王主任看得眼热,干脆跨坐在沙发扶手上,把自己的肉棒塞进温瑶胡乱抓着沙发的手心里,让她被迫握住,用那细软的手指给他套弄。温瑶前后两张嘴都被占满,嘴里是李哲越来越快的冲刺,鼻尖全是男性腥咸的气味,阴道里是张魁那根巨物不停碾过她G点的剧烈摩擦,每一次抽离都带出大片粉嫩的媚肉和黏稠的白浆。
“唔……唔嗯……!”温瑶感觉自己的小腹酸胀得快要炸开,子宫口被张魁撞得又麻又疼,偏偏那种濒临崩溃的快感像潮水一样涌上来,她的大脑一片空白,只知道自己正像个最下贱的妓女一样被三个男人同时玩弄。李哲突然闷哼一声,死死按住她的头,滚烫的精液一股股射进她喉咙里,又浓又多,呛得她剧烈咳嗽起来,白浊的液体从她嘴角和鼻孔里溢出来,糊了她满脸。
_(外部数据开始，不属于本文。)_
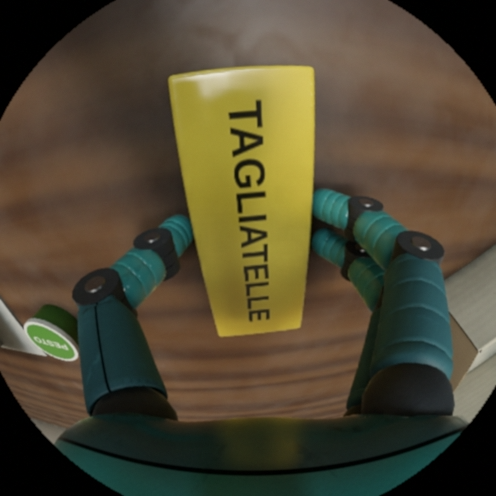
张魁却还没完,他掐住温瑶纤细的腰肢,把她整个人转了个方向,让她趴在沙发靠背上,屁股高高撅起。他从后面再次捅进去,这一次角度更刁,龟头直接碾过她阴道前壁那块敏感的褶皱区,温瑶终于忍不住尖叫出声,声音又软又媚:“啊……!不行……那里……太深了……!”
“这就受不了了?老子还没开始呢。”张魁咧嘴一笑,蒲扇般的大手啪地拍在她雪白的臀瓣上,留下一个鲜红的掌印。他加速挺动,粗黑的肉棒在温瑶那被撑得近乎透明的穴口进进出出,带出的淫水把两人的阴毛都糊成一缕一缕的。王主任也凑过来,把还半硬的阴茎塞进温瑶张开喘息的嘴里,让她继续舔弄。
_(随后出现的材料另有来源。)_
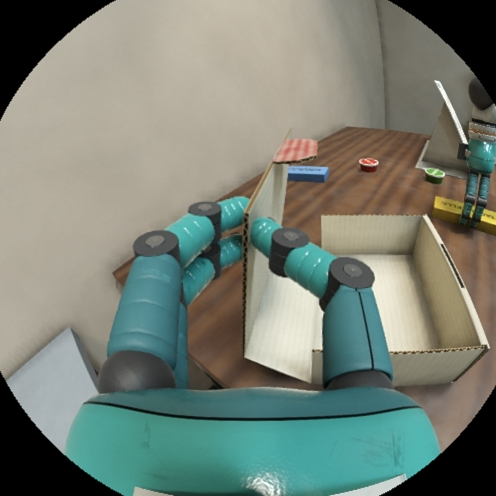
温瑶感觉自己就像一叶在暴风雨里颠簸的小舟,嘴巴里是腥咸的精液和汗味,阴道里是永不停歇的凶狠撞击,屁股上接连落下火辣辣的巴掌。她的意识在快感和痛苦之间沉浮,体内的敏感点被反复碾压,忽然一股强烈的尿意袭来,她惊恐地夹紧双腿,却反而把张魁的肉棒绞得更紧。
张魁被她这一夹,爽得虎躯一震,低吼着把精液尽数灌进她子宫深处,滚烫的浓浆冲在宫壁上,温瑶再也忍不住,前面的尿道口一松,一股透明的液体喷射而出,淅淅沥沥地淋在沙发和地板上。她竟然被操得失禁了。
可这一切远没有结束。包厢的门被推开,又走进来两个刚应酬完的客人,看到沙发上瘫软如泥、满身狼藉的温瑶,眼睛里瞬间烧起欲望的火。温瑶趴在湿透的沙发上,腿间黏糊糊的一片狼藉,白浊的精液正从她无法合拢的穴口缓缓倒流出来。她的眼神已经有些涣散,却听到头顶传来陌生的声音:“王主任,这妞儿不错啊,让兄弟们也乐呵乐呵?”
王主任笑着系上裤带,轻描淡写地挥挥手:“随便玩,温小姐最懂事了,对吧?”
温瑶蜷缩着身子,颤抖的手指紧紧攥住沙发的边缘,眼泪无声地淌进那滩浑浊的液体里。她知道自己今夜不过才刚刚开始,那些粗重的喘息和皮带解开的声音,即将再次将她淹没。